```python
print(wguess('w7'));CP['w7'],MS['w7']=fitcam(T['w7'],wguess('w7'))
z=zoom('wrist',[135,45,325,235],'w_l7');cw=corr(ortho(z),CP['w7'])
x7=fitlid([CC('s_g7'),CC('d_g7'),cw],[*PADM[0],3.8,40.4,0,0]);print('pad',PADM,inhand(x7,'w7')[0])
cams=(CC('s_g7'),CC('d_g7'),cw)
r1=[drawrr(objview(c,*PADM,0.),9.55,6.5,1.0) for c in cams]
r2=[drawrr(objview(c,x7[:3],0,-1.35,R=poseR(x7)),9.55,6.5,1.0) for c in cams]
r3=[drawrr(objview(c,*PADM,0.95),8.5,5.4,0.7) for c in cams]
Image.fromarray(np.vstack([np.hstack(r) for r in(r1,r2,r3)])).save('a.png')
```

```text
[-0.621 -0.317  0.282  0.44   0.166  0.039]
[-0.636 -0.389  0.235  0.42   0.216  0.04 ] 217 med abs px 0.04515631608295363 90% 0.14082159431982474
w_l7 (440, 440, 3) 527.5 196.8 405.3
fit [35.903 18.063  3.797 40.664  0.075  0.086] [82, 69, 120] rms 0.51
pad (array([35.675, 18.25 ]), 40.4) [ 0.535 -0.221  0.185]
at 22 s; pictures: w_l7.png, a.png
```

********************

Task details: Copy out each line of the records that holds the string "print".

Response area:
print(wguess('w7'));CP['w7'],MS['w7']=fitcam(T['w7'],wguess('w7'))
x7=fitlid([CC('s_g7'),CC('d_g7'),cw],[*PADM[0],3.8,40.4,0,0]);print('pad',PADM,inhand(x7,'w7')[0])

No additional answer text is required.